Вот тебе и поспешили дать премию, отступя от геронтологического принципа. В связи с чем один из комитетчиков вспомнил голливудскую формулу: мы ему переплачиваем, но он того стоит. Больше, чем не дожить, ты боялся, что Нобелевку получит Евтух или кто-нибудь из той Ко.
После премии ты прожил еще восемь лет.
А Довлатов, так и не дождавшись твоей смерти, на случай которой собирал о тебе анекдоты и варганил книжку, сам помер, когда его растрясло в «скорой», и он захлебнулся, привязанный к носилкам. Кто бы догадался перевернуть его на бок! Или сама судьба выбрала в качестве исполнителей двух дебилов-латинос? «Как грудной младенец помер», – так отреагировал на его смерть ты, который из всех смертей интересовался только своей.
– Слишком большое ты ей придаешь значение.
Так и сказала.
– Цыц, малявка! Это я своей жизни придаю значение, потому что исказят до неузнаваемости. Уже сейчас, а что будет, когда стану хладный труп! Покойник не желает, чтобы под его именем фигурировал самозванец.
Хотела сказать, что и своей жизни он придает излишнее значение, но вспомнила: «Берегите меня – я сосуд…» Что-то в этом роде у Гоголя, от тебя же узнала, точно не помню. В том смысле, что не само по себе бренное мое тело («Уж слишком оно бренное. Там бо-бо, здесь бо-бо» – твоя рефренная жалоба), а огонь, мерцающий в сосуде, хоть это уже и не Гоголь. Пусть не огонь – Божья искра. И еще говорил, что Бог шельму метит, имея в виду свой дар. Гению мстит сама природа. Сиречь он сам.
Неоднократно предсказанная в стихах и разговорах, долгожданная тобою смерть грянула, тем не менее, как гром среди ясного неба. Убил бы меня за клише. «Не чужесловь – своеобразен гений»: изобрел свой афоризм из двух чужих.
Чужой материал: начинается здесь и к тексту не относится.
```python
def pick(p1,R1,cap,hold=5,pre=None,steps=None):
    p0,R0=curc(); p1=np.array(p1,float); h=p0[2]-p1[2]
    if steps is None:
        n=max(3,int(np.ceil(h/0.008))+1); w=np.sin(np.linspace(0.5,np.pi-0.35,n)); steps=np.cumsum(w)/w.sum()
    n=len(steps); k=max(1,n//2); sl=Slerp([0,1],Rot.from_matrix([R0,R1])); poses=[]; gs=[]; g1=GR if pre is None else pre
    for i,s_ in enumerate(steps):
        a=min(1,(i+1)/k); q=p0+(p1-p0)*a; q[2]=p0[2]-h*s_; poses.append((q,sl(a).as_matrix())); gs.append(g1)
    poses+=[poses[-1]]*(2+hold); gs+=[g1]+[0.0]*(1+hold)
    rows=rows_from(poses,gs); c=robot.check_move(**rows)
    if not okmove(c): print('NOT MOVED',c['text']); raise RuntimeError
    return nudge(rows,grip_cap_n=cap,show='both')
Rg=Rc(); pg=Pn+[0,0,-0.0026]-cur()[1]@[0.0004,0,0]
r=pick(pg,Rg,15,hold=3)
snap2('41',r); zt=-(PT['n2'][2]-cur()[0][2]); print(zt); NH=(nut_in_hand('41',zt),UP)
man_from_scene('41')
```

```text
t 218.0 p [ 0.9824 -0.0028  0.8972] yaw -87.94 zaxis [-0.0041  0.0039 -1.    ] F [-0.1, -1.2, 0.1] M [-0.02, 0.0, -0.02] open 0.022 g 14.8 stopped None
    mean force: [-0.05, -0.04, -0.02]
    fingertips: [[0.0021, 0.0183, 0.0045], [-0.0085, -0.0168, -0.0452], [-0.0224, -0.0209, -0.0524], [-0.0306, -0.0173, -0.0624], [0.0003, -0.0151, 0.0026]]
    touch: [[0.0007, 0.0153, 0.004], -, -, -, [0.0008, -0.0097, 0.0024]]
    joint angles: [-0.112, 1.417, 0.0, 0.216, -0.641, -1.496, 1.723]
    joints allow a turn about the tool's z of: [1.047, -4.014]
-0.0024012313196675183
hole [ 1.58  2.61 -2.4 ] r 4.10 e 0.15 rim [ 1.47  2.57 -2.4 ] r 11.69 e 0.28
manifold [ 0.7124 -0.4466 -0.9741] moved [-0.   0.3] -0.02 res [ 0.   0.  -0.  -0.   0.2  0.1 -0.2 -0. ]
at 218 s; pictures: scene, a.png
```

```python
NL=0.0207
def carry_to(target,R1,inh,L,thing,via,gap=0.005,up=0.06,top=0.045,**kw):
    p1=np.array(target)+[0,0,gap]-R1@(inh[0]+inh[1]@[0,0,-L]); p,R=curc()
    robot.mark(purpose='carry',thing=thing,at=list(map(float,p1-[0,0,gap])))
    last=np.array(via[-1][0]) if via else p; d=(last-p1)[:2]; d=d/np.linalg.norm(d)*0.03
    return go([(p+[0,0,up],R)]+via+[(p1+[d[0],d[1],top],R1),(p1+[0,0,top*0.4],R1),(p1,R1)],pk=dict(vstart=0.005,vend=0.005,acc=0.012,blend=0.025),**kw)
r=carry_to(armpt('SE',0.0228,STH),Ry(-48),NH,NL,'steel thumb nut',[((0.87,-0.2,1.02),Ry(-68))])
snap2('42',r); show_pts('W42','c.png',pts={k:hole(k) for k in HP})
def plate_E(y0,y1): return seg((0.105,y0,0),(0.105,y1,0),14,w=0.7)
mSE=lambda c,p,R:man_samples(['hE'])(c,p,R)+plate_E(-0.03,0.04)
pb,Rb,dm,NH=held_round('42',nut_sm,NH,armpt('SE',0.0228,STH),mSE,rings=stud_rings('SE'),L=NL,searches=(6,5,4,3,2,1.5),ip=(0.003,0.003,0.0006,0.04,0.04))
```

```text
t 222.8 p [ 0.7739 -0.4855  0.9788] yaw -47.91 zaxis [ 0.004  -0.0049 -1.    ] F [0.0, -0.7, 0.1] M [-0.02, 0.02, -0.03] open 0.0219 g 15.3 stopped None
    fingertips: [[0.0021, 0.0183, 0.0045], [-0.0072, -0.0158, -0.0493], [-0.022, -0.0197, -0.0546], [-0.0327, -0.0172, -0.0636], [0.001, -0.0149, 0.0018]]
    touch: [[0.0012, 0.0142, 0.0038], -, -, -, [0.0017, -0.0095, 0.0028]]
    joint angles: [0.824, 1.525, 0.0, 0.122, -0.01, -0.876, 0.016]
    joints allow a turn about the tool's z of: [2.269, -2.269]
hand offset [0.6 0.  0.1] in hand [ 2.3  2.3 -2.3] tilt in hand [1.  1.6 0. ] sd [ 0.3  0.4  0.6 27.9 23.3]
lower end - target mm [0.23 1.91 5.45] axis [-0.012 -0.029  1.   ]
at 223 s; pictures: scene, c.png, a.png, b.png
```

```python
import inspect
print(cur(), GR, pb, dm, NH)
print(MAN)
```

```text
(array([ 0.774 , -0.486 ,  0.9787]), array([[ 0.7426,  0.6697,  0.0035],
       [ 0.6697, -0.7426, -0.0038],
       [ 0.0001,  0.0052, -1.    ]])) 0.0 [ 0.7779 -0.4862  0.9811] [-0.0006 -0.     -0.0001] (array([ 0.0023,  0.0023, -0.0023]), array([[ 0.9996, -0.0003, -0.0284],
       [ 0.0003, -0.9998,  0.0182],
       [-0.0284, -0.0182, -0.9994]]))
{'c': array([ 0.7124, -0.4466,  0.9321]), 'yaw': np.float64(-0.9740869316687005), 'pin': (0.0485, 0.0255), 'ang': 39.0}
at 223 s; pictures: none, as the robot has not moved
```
– Страх толпы. Панургово стадо: один за всех, все за одного. Демофобия, как говорят у нас в деревне. Извне и изнутри. Хуже нет, когда толпа толпится в самом тебе. Один человек может быть толпой так же, как толпа – одним человеком.
Твое собственное объяснение. А довлатовское – см. выше: толпа из одного человека.
– Он так часто прощался с читателями, что грех было бы обмануть их ожидания, – откомментировал его смерть один пох*ист из твоих друзей, ставший врагом номер один.
Этот твой бывший друг, который увел у тебя фемину (точнее, брал взаймы во временное пользование, чтобы тебе досадить), единственный из ахматовского квартета никак печатно не отреагировал на твою смерть, хотя когда-то, пока не стряслась беда, вас связывала почтительная дружба на бытовом, литературном и даже метафизическом уровне. Прямым доказательством чему – вы так и остались на «вы», несмотря на тесноту общежития в вашей питерской ложе, все дивились этому вашему «выканью». (Довлатов не в счет – он из дальнего окружения.) Чем тесней единенье, тем кромешней разрыв, как сказал бы ты, анонимно сам себя цитируя. А потом, с разрывом, ваша связь тайно упрочилась: уже на физиологическом уровне, через общую… «вагину» зачеркиваю и вставляю «минжу», из любимых тобой словечек, хотя лично мне больше нравится «разиня». Не знаю, надолго ли хватит его молчания. Коли даже великий немой заговорил.